Mittlerweile sind noch einige weitere Tische besetzt. Ein englischsprachiges Pärchen, ein Herr alleine. Ein „Hat’s gepasst?“, als er geht, beantwortet er mit: „Sensationell.“ Jemand von einem Vierertisch meint zum Servicepersonal, das neben Katona noch anwesend ist: „Engagiert, aufmerksam – was will man mehr von einem Lokal?“

Mieral Taube

Mieral Taube als nächstes. Zwei Stücke zartes Fleisch übereinander auf einem Spiegel aus Purple Curry drapiert, Tüpfelchen von Mango und Kokos, Mangostückchen. Dazu 1994 Vintage Port, Quinta do Vesuvio aus dem portugiesischen Douro Tal. Dieser wird nur in besonders guten Jahren produziert, zuletzt 2011. Im Keller des Hauses befinden sich noch ein paar Flaschen und auch Katona selbst ist stolzer Besitzer dreier Exemplare.

Le Macaron

Ein Havanna Club Sorbet zur Erfrischung, dann das berühmte Dessert „Le Macaron“, der Michelin Stern aus Spekulatius, Preiselbeere und Portwein. Dazu eine Creme aus den gleichen Komponenten. Der Wein: 2008 Banyuls Grand Cru von der Domaine Parce Feres, Roussillion. Beim Genuss von „Le Macaron“ muss ich den Löffel kurz beiseitelegen. Der Stern und die Füllung schmecken so gut. Das soll bitte einfach nicht enden, so gut ist das.

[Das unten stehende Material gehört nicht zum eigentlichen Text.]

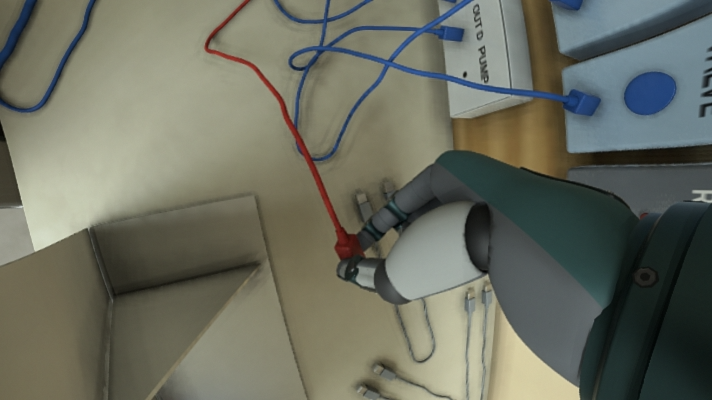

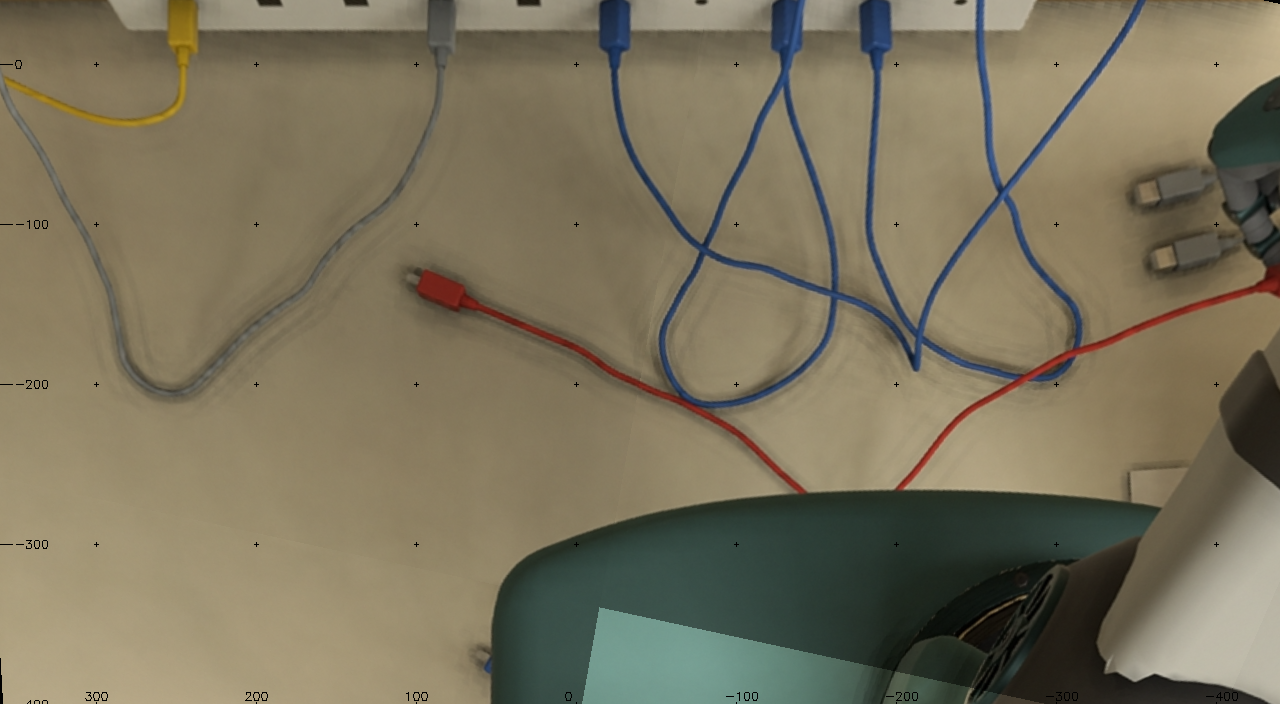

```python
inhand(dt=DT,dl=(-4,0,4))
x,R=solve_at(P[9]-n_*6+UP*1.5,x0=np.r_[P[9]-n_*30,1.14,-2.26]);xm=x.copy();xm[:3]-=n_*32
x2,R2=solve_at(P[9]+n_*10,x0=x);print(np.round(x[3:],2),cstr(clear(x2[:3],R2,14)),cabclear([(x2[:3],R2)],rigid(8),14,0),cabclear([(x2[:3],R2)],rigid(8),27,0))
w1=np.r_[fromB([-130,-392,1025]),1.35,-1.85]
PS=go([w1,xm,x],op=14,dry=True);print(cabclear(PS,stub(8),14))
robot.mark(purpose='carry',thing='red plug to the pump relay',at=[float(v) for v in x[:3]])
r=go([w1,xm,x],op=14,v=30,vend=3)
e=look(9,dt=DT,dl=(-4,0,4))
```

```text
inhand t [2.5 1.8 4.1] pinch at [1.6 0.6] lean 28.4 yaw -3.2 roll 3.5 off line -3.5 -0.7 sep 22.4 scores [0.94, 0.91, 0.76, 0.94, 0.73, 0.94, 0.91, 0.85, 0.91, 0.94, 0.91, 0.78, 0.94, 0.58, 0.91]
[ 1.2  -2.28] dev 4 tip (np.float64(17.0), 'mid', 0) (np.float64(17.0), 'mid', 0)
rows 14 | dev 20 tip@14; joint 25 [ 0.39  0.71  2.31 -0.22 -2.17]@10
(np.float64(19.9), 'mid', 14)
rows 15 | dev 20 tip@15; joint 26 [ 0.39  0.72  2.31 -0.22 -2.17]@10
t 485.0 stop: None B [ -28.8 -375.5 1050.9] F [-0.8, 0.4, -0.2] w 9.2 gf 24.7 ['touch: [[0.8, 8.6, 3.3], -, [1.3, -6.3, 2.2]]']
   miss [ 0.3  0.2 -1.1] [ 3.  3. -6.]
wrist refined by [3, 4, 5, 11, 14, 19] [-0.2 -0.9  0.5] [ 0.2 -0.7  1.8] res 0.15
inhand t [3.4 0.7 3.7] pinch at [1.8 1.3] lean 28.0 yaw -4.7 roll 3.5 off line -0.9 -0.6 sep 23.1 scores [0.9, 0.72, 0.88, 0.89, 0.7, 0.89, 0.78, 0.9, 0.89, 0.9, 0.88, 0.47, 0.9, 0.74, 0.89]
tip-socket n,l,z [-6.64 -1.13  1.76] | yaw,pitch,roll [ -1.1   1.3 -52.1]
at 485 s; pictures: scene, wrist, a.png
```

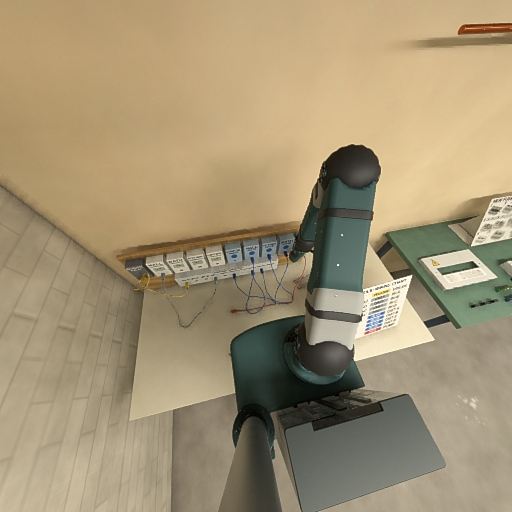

Kaffee und Petit Fours darf ich direkt beim Kitchentable genießen. Wunderschöne Pralinen, die man am liebsten hinter eine Glasvitrine legen möchte, weil sie so hübsch sind. Golden Peanut, Schwarzwälderkirsch oder eine weiße Schokopraline mit Blutorange gefüllt.

Fazit

Petit Fours

Momentaufnahme. So heißt das Menü, das ist aber auch, wie ich die Zeit im Restaurant verbringe: ich versuche, den Moment in all seinen Facetten wahrnehmen. Zu entdecken gibt es viel. Details, die ich mit allen Sinnen aufsauge und mir einzuprägen versuche.

Der 19. Bezirk ist zwar ein Stück weit weg von der Innenstadt. Aber der Weg lohnt sich! Grinzing ist nicht nur Heurigengegend, Grinzing ist auch Amador. „Die Wiener sind entspannt. Sie genießen das Leben.“, meinte er einmal zu mir. Und an diesem Nachmittag sind wir das alle, wie wir da sitzen. Solche Versuchungen will man wieder. Und wieder und wieder.